Risa menepuk pundak Malvin yang masih tak percaya kalau dunia memang sesepit ini. "Jangan ngelamun, Vin. Panggilin Kak Melda sana, lama banget itu anak."
Malvin menghembuskan napas panjang. Lantas berjalan menuju kamar Melda. Sedangkan Alka tengah diwawancarai oleh orangtuanya. Belum sempat Malvin membuka pintu, terlebih dahulu pintu terbuka dari dalam. Melda mengerit menatap Malvin yang tengah berdiri di depannya.
"Mau ngapain lo?"
"Manggil lo, lha." Malvin merangkul pundak Melda. "Lo tahu, Kak. Kalau ternyata Alka itu anaknya junior Papa waktu kuliah."
Melda mengeritkan dahinya menatap Malvin. "Om Jaya?"

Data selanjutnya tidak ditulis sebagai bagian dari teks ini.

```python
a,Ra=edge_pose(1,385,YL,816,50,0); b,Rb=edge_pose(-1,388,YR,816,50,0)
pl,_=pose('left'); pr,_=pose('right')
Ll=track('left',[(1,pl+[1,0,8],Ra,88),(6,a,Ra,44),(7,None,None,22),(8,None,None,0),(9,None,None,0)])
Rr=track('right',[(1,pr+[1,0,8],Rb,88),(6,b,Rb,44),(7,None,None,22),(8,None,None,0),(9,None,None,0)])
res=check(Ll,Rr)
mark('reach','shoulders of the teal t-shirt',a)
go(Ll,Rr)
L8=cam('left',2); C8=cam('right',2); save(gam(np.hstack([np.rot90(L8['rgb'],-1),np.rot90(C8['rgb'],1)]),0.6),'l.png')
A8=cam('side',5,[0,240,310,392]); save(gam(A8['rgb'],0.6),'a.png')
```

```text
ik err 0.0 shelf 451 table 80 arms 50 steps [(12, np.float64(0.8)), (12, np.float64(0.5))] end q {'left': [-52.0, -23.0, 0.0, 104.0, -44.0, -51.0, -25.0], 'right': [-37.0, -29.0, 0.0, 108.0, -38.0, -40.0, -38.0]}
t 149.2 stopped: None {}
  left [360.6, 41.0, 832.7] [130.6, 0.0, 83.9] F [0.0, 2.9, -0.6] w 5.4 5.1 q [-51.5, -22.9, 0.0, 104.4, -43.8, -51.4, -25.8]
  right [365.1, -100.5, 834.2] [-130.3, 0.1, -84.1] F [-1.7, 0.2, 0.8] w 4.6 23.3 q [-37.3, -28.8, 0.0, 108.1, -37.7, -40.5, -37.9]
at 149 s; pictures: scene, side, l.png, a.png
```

Malvin mengangkat bahunya acuh. "Katanya sih iya. Kan gue gak tahu Om Jaya itu yang mana orangnya, ketemu aja belum pernah."
"Gila, lo. Bapaknya temen sendiri gak tahu yang mana orangnya. Ck! Itu yang namanya sahabat?" sindir Melda.
Malvin melepaskan rangkulannya dari pundak Melda. "Alka aja gak tahu gue anaknya Papa. Lagian kita kan gak pernah ngenalin keluarga satu sama lain. Yang penting hubungan pertemanan tetap terjalin."
Melda memutar bola matanya malas. "Terserah." Lantas berjalan meninggalkan Malvin.
Dari tangga, Melda melihat Alka tengah duduk di sofa dengan ditemani Darka dan Risa. Ada beberapa pertanyaan yang masuk ke otak, yang terpenting tujuan Alka bertamu malam-malam begini itu apa?
"Sebelumnya saya mau minta maaf Om, Tante, karena udah ber---," belum selesai Alka berbicara, Risa lebih dulu menyela.
"Mau ngajakin Melda jalan, kan?" tebak Risa, membuat Malvin berjalan cepat menuruni tangga melewati Melda.
"Jalan?!" seru Malvin, membuat mereka mengeritkan keningnya sembari menatap cowok itu.
Sementara Alka tersenyum licik, melihat sisi posesif Malvin yang tengah kumat. Meski ia datang hanya untuk sekedar menikmati senyuman Melda. Bahkan, tak ada pikiran sedikitpun Alka untuk mengajak Melda keluar. Tapi, mengingat Malvin yang selalu menjadi pengacau dalam misi pendekatannya dengan Melda membuat Alka ingin sedikit memberi pelajaran pada cowok itu.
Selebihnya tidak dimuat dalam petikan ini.